The AI Tailwind That Lifts All Boats
Samsung’s market cap briefly crossed the $1 trillion mark this week after shares surged more than 10%, fueled by a seemingly insatiable AI demand for high-bandwidth memory (HBM). The company reported profits eight times higher than the same quarter last year, a direct result of the chip shortage gripping the AI infrastructure buildout. But don’t mistake this for a healthy industry. Samsung, SK Hynix, and Micron have all cannibalized their consumer chip lines to churn out HBM, creating artificial scarcity in the very components their own phone and TV divisions need to survive. This is not innovation; it’s a self-inflicted supply chain distortion dressed up as a boom.

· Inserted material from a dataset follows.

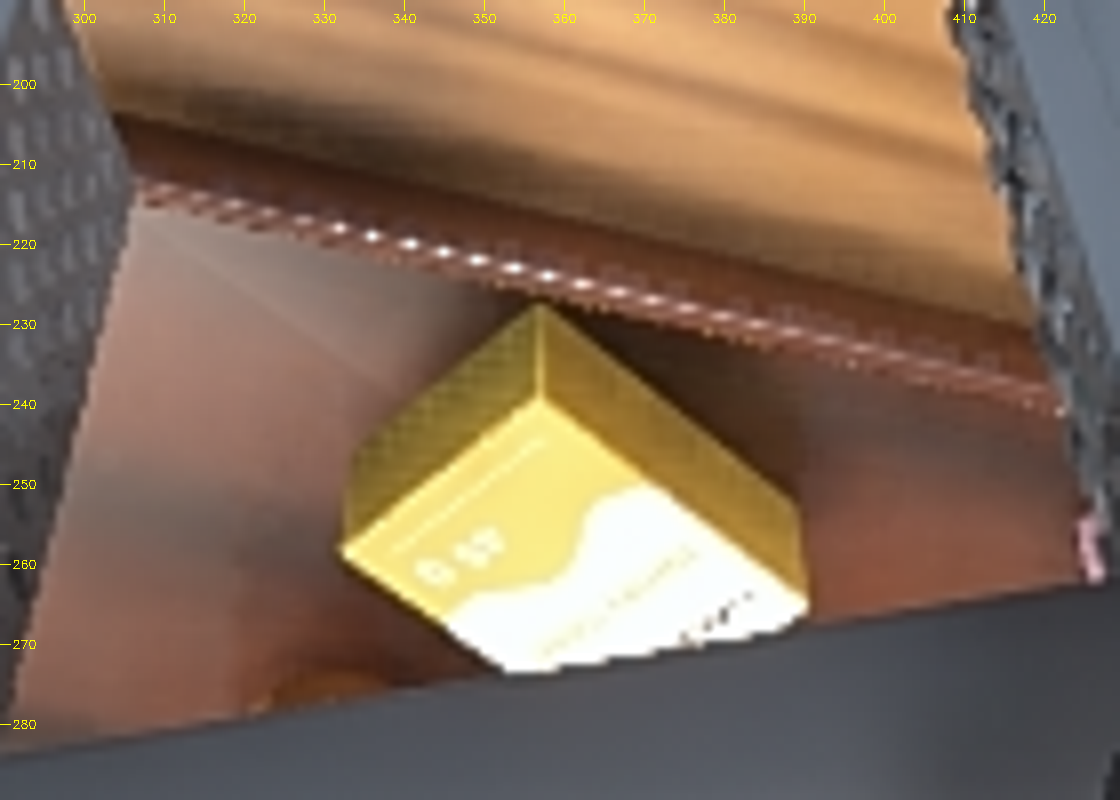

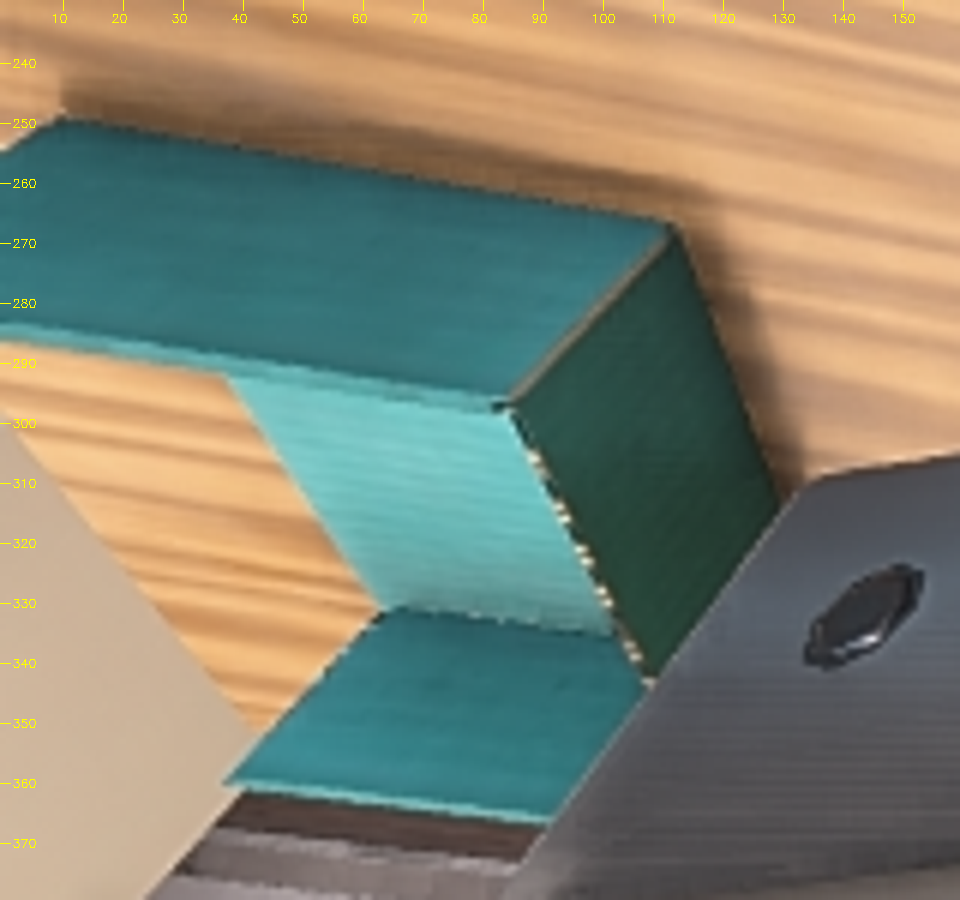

The Apple Card and the Strike Cloud
Rumors that Apple is in talks with Samsung and Intel for U.S. based chip production added fuel to the rally, potentially breaking TSMC’s near monopoly. If Samsung lands that deal, it would be a geopolitical coup. But the euphoria ignores a ticking bomb: workers are threatening an 18 day strike later this month, demanding a cut of the AI windfall. Meanwhile, Samsung’s own consumer electronics units are paying inflated prices for memory chips that the AI division hoards. That internal conflict is the kind of tension that can turn a trillion dollar paper valuation into a very real crisis if labor and supply chain pressures boil over.